Tuesday 9 April 2013

Borneo


The war in Borneo seems to be coming to an end, with the Borneo Post reporting today that all of Sabah is in the hands of the security forces and denying claims that a further hundred armed intruders have entered the state. Military activity is continuing, though, with security forces holding 32 people captured in the waters off the island. Firearms, knives and axes were seized.

There remains surprisingly little coverage of all this in the Western press.

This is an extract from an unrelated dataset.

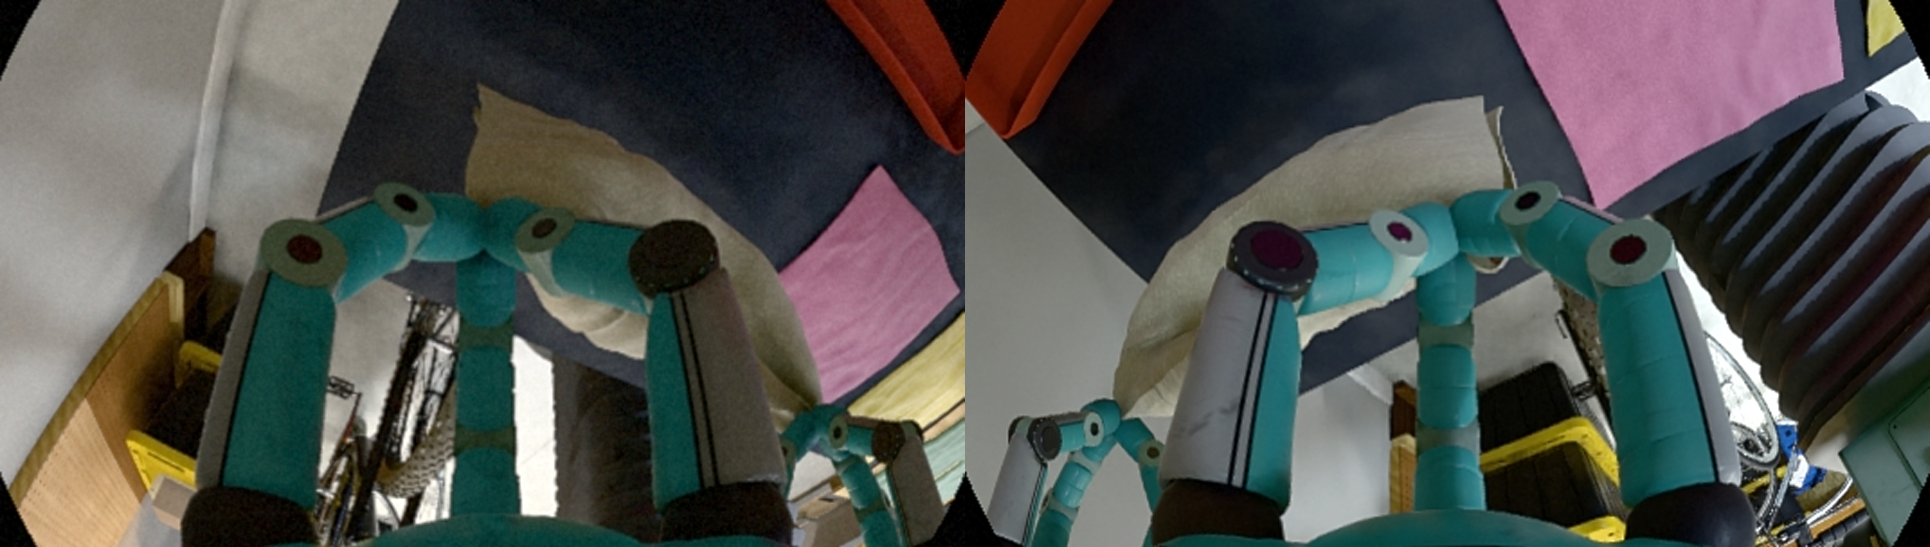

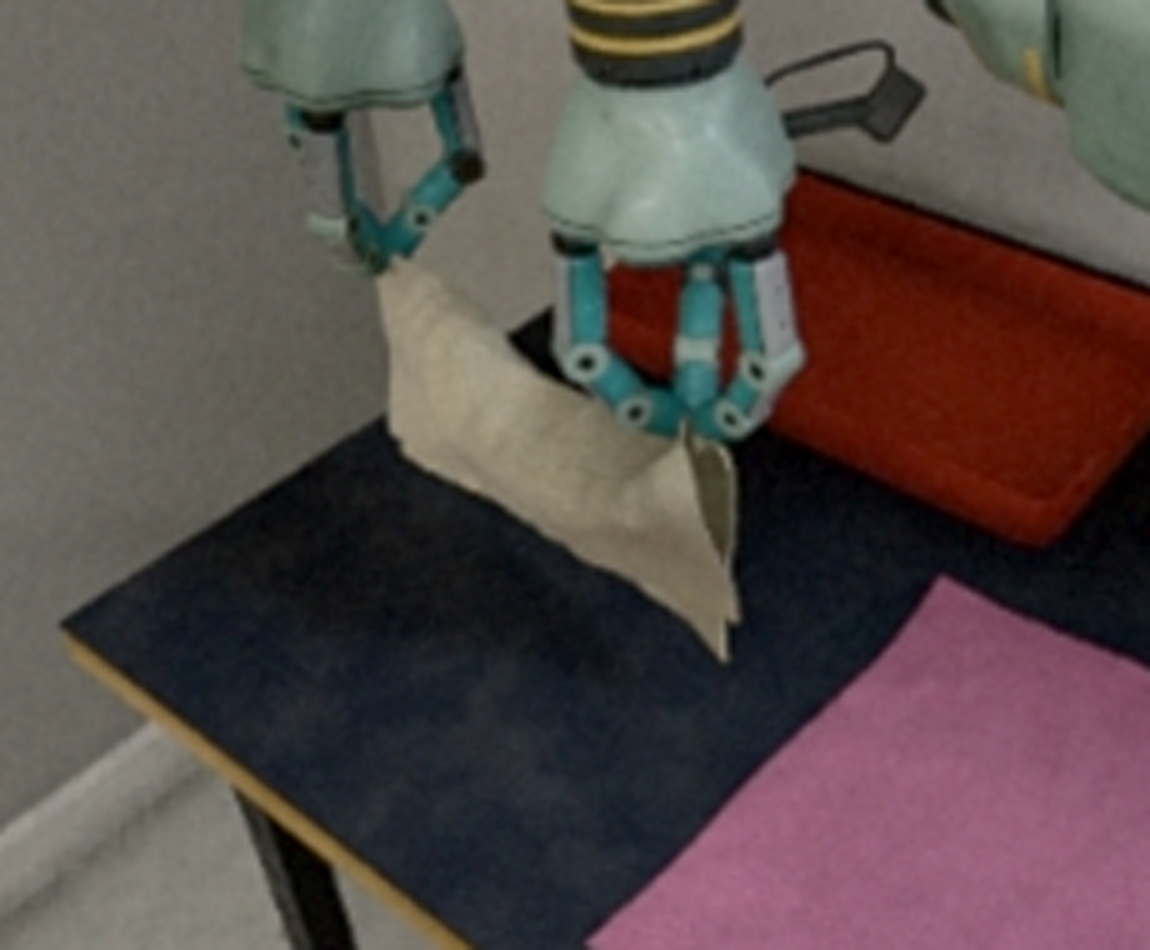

At least the Daily Mail has noticed that some of the indigenous people of Borneo are getting a raw deal and have covered the legal steps the Penan people are taking to recover their own land from the loggers.

The main problem that indigenous peoples in Borneo used to face was from logging companies, but now palm oil plantations pose an even greater threat to the people and fauna. (If any of you saw the recent BBC TV programme with Terry Pratchett in Borneo, you'll know what I mean.) A video that my Borneon friend sent me suggests that the levels of corruption that surrounds land sales means that there is little that people can do to resist deforestation. It's worth watching.

James Brooke thought the Dyaks romantic, representing the Noble Savage, beloved of many 19th century thinkers. He wanted to see them protected from a Malay governing class that exploited them and failed to protect them.

My book, The White Rajah, tries to show the moral ambiguity of European rule in the Far East. For me, the position of people like Brooke was ambiguous. Terrible things were done under his rule, but he did offer protection to the Dyaks that was lost when the Brooke Dynasty came to an end. We can reasonably ask who is going to protect them now?